These technologies, some which can be fabricated on the farm, can save farmers losses of up to 40 per cent of harvest.
Dr Jane Ambuko, a post-harvest expert at the Department of Plant Science and Crop Protection, University of Nairobi, estimates that 40-50 per cent of fruits and vegetables produced in Kenya are lost or wasted along the supply chain.
“The losses are caused by lack of access to affordable and appropriate technologies for handling, storage and processing of the highly perishable commodities,” she says.
Therefore, better management and post-harvest technology adoption are key to the realisation of reduced losses in agriculture value chains while ensuring better returns for the farmer. Dr Ambuko shared with Seeds of Gold the simple technologies that can help you curb food losses.
Pot-in-pot evaporative cooler
In this technology, a small clay pot is inserted into a large one leaving space between the two. The cavity is filled with sand, which serves as a medium for holding water for the evaporative cooling.
The technology, according to her, is best suited for household use because of the small volume of produce storable.
“You can preserve any type of perishable product using this technology. It acts as a mini-fridge. You can store vegetables, milk, fruits, tomatoes and any other commodity that perishes quickly,” she says.
Fruit waxing technologies
The shelf-life of perishable fruits like mangoes can be extended by coating them with wax, says Dr Ambuko.

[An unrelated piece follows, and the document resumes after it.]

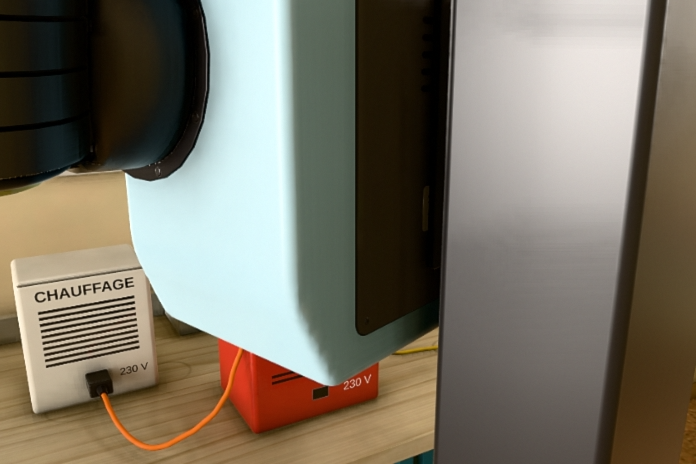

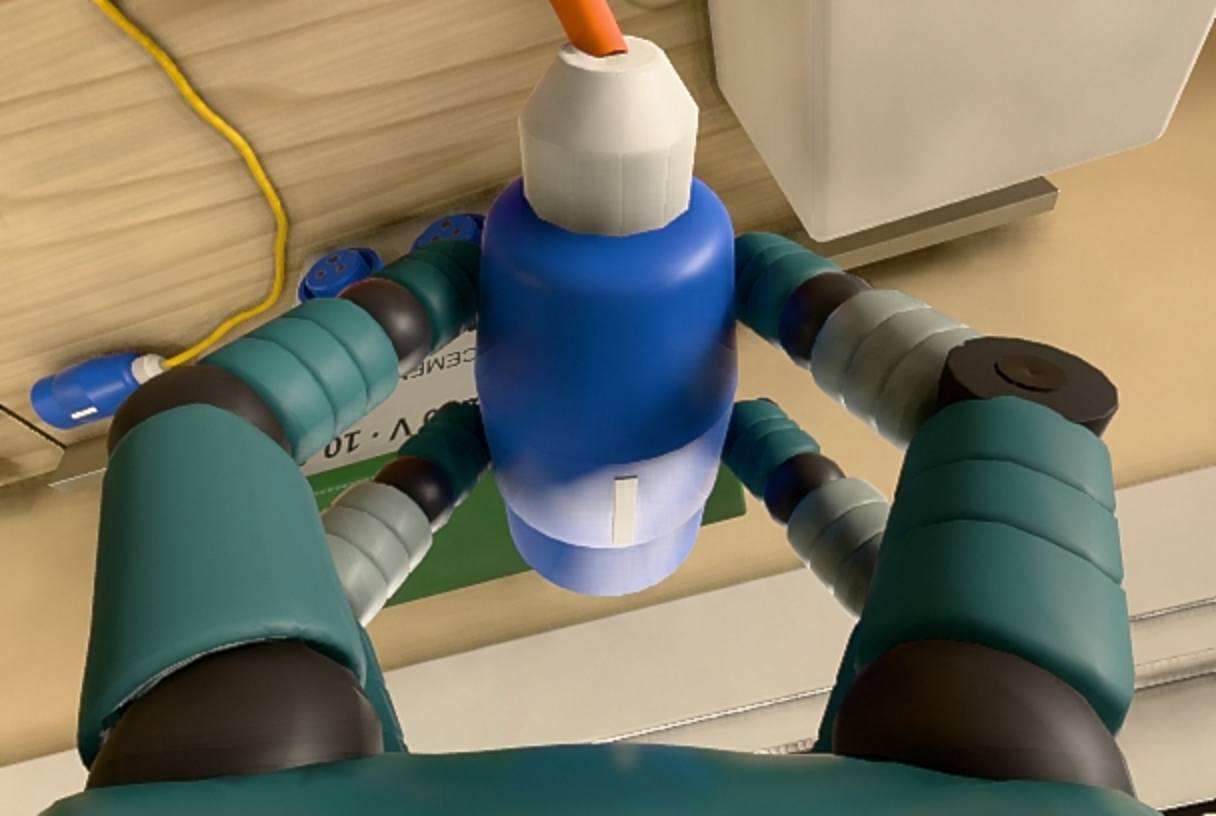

The wax used is a special kind of food grade wax which is safe for food preservation. It replaces the natural wax found on mature fruits and which is often washed off or removed during handling.
The Pot-in-pot evaporative cooler (left) and the Zero energy brick cooler (right) technologies which are used in produce preservation. These technologies, some which can be fabricated on the farm, can save farmers losses of up to 40 per cent of harvest. PHOTO | BRIAN OKINDA & FILE | NMG
Waxing slows down diffusion of water and gas from the fruits thereby reducing their water loss and respiration, hence prolong their shelf-life.
Respiration and transpirational water loss contribute to deterioration of fruits and vegetables after harvest. Dr Ambuko notes wax used for food preservation is not cancerous as might have been thought because it is developed/produced specifically for the purpose of food preservation.
Packaging fruits and vegetables in crates instead of sacks reduces mechanical injuries during transportation.
Plastic crates are recommended for handling and storage of produce because they can be cleaned and sanitised regularly to avoid contamination of the packaged food.
Good quality plastic crates can be reused for a long time, while nestable crates are a space-saving alternative to the ordinary bread crates.
The nestable plastic crates are recommended for transporters who often have to move them empty after delivering produce to the market.
This is an inexpensive device developed by researchers at University of California, Davis, and helps in determining if dried food is dry enough to be stored to prevent mould growth during storage.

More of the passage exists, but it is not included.